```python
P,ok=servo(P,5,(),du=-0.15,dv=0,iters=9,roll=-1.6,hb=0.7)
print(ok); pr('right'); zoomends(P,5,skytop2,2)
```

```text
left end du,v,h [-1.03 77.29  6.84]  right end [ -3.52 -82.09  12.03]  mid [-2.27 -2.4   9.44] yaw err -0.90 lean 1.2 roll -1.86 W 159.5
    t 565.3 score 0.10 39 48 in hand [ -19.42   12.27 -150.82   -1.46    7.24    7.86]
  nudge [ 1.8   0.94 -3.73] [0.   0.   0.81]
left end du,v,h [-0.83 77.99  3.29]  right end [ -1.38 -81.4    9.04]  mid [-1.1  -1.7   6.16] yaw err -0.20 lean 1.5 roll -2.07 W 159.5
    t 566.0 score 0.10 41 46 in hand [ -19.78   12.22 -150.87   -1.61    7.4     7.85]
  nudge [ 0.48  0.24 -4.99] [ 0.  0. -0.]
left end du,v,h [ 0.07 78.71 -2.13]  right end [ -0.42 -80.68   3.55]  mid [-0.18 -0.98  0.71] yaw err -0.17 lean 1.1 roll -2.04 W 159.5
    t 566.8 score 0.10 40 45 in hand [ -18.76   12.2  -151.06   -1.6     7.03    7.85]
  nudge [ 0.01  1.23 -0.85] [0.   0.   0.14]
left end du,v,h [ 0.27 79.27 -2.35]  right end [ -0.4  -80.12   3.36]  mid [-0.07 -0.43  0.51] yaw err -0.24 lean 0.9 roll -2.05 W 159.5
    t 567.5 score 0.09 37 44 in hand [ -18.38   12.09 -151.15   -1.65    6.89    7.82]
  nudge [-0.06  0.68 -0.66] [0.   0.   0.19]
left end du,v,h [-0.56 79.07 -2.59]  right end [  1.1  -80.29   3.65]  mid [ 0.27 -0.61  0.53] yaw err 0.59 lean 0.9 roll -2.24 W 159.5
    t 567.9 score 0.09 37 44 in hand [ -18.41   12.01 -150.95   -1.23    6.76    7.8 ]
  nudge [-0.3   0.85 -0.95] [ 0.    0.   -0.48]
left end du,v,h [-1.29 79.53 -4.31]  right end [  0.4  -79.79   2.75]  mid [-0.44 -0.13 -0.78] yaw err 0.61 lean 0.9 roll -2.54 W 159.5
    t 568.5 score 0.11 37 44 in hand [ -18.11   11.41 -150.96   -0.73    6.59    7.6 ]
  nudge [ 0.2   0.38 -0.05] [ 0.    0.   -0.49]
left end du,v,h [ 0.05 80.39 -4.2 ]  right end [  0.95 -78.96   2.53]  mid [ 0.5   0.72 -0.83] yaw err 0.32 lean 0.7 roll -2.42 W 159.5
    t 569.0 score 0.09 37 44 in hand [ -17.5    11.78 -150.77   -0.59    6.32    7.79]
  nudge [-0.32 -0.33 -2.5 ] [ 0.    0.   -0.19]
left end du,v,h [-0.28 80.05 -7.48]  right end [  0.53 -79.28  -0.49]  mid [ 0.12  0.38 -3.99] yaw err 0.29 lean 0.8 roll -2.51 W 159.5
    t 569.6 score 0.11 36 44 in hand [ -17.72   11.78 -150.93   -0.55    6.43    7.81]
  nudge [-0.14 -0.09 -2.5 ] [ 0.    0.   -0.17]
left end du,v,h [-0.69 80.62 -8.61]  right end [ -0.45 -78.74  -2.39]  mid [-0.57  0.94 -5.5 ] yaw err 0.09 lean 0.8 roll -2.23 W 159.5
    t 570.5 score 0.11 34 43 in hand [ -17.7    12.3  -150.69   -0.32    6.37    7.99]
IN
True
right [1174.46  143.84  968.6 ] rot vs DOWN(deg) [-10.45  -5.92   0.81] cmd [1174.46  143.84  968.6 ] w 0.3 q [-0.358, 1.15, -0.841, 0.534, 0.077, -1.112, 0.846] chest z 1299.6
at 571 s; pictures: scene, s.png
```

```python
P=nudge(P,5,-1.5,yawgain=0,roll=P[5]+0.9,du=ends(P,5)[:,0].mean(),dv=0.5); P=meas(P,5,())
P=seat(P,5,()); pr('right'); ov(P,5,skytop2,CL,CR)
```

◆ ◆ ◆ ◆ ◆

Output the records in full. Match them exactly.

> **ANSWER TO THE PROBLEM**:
```python
P,ok=servo(P,5,(),du=-0.15,dv=0,iters=9,roll=-1.6,hb=0.7)
print(ok); pr('right'); zoomends(P,5,skytop2,2)
```

```text
left end du,v,h [-1.03 77.29  6.84]  right end [ -3.52 -82.09  12.03]  mid [-2.27 -2.4   9.44] yaw err -0.90 lean 1.2 roll -1.86 W 159.5
    t 565.3 score 0.10 39 48 in hand [ -19.42   12.27 -150.82   -1.46    7.24    7.86]
  nudge [ 1.8   0.94 -3.73] [0.   0.   0.81]
left end du,v,h [-0.83 77.99  3.29]  right end [ -1.38 -81.4    9.04]  mid [-1.1  -1.7   6.16] yaw err -0.20 lean 1.5 roll -2.07 W 159.5
    t 566.0 score 0.10 41 46 in hand [ -19.78   12.22 -150.87   -1.61    7.4     7.85]
  nudge [ 0.48  0.24 -4.99] [ 0.  0. -0.]
left end du,v,h [ 0.07 78.71 -2.13]  right end [ -0.42 -80.68   3.55]  mid [-0.18 -0.98  0.71] yaw err -0.17 lean 1.1 roll -2.04 W 159.5
    t 566.8 score 0.10 40 45 in hand [ -18.76   12.2  -151.06   -1.6     7.03    7.85]
  nudge [ 0.01  1.23 -0.85] [0.   0.   0.14]
left end du,v,h [ 0.27 79.27 -2.35]  right end [ -0.4  -80.12   3.36]  mid [-0.07 -0.43  0.51] yaw err -0.24 lean 0.9 roll -2.05 W 159.5
    t 567.5 score 0.09 37 44 in hand [ -18.38   12.09 -151.15   -1.65    6.89    7.82]
  nudge [-0.06  0.68 -0.66] [0.   0.   0.19]
left end du,v,h [-0.56 79.07 -2.59]  right end [  1.1  -80.29   3.65]  mid [ 0.27 -0.61  0.53] yaw err 0.59 lean 0.9 roll -2.24 W 159.5
    t 567.9 score 0.09 37 44 in hand [ -18.41   12.01 -150.95   -1.23    6.76    7.8 ]
  nudge [-0.3   0.85 -0.95] [ 0.    0.   -0.48]
left end du,v,h [-1.29 79.53 -4.31]  right end [  0.4  -79.79   2.75]  mid [-0.44 -0.13 -0.78] yaw err 0.61 lean 0.9 roll -2.54 W 159.5
    t 568.5 score 0.11 37 44 in hand [ -18.11   11.41 -150.96   -0.73    6.59    7.6 ]
  nudge [ 0.2   0.38 -0.05] [ 0.    0.   -0.49]
left end du,v,h [ 0.05 80.39 -4.2 ]  right end [  0.95 -78.96   2.53]  mid [ 0.5   0.72 -0.83] yaw err 0.32 lean 0.7 roll -2.42 W 159.5
    t 569.0 score 0.09 37 44 in hand [ -17.5    11.78 -150.77   -0.59    6.32    7.79]
  nudge [-0.32 -0.33 -2.5 ] [ 0.    0.   -0.19]
left end du,v,h [-0.28 80.05 -7.48]  right end [  0.53 -79.28  -0.49]  mid [ 0.12  0.38 -3.99] yaw err 0.29 lean 0.8 roll -2.51 W 159.5
    t 569.6 score 0.11 36 44 in hand [ -17.72   11.78 -150.93   -0.55    6.43    7.81]
  nudge [-0.14 -0.09 -2.5 ] [ 0.    0.   -0.17]
left end du,v,h [-0.69 80.62 -8.61]  right end [ -0.45 -78.74  -2.39]  mid [-0.57  0.94 -5.5 ] yaw err 0.09 lean 0.8 roll -2.23 W 159.5
    t 570.5 score 0.11 34 43 in hand [ -17.7    12.3  -150.69   -0.32    6.37    7.99]
IN
True
right [1174.46  143.84  968.6 ] rot vs DOWN(deg) [-10.45  -5.92   0.81] cmd [1174.46  143.84  968.6 ] w 0.3 q [-0.358, 1.15, -0.841, 0.534, 0.077, -1.112, 0.846] chest z 1299.6
at 571 s; pictures: scene, s.png
```

```python
P=nudge(P,5,-1.5,yawgain=0,roll=P[5]+0.9,du=ends(P,5)[:,0].mean(),dv=0.5); P=meas(P,5,())
P=seat(P,5,()); pr('right'); ov(P,5,skytop2,CL,CR)
```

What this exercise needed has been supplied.